Topical antibiotics may be beneficial in preventing the incidence of postoperative infections in selective cases such as obese patients undergoing abdominal surgery. Although it is not advocated in general, there is evidence that it is advantageous for those classified as obese (BMI ≥30kg/m2). Further evidence supports that topical kanamycin in the surgical site greatly reduces the incidence of primary infections in the deep subcutaneous space.

Surgical technique, including methods of wound closure can also impact on SSI risk.[18-20] During the past ten years, numerous clinical studies have supported the use of continuous monofilament fascial closure after laparotomy. Continuous fascial closure reduces major acute wound complications in morbidly obese patients undergoing gastric operations for obesity. Johnson et al prospectively studied the incidence of SSI in 715 patients who underwent a Caesarean section. The use of subcuticular sutures for skin closure was associated with a significantly higher incidence of SSI than was the use of staples (p=0.021).

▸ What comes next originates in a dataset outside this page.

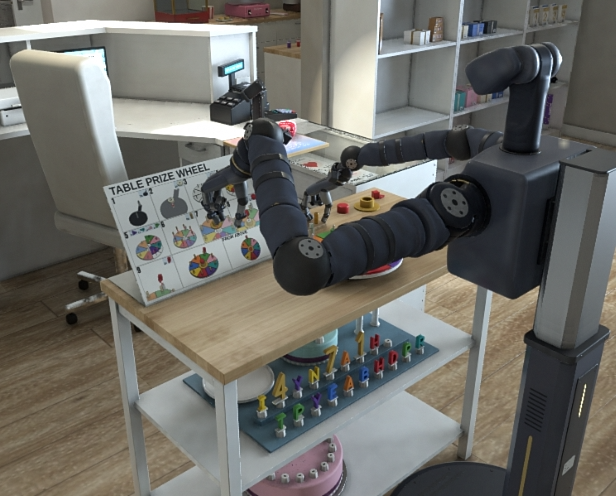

A similar case-controlled study in Japan involving elective colorectal patients investigated the impact of high pressure irrigation of the patients’ wounds intraoperatively. The authors found that wound infection occurred in 4% of the patients in the high pressure irrigation group and 18% of the patients in the non-high pressure irrigation group. This difference was significant (p=0.041). Furthermore, they stated that for patients with BMIs of ≥25kg/m2, they close the wounds with subcuticular sutures after inserting a closed subcutaneous drain to maintain fluid drainage. However, firm evidence supporting the use of a subcutaneous drain after colorectal cancer surgery has yet to be obtained. The insertion of a drain may increase healthcare costs and negatively affect the patient’s ability to walk after surgery.

Conclusions

Colorectal surgery demonstrates one of the highest rates of SSI. This study found open surgery and obesity were both independent risk factors. Strategies for reducing wound infection should concentrate on methods of wound closure and antibiotic administration in those patients who are morbidly obese. In addition, wound infection rates may be improved by increasing the ability to undertake laparoscopic surgery in obese patients through technological advancements and training.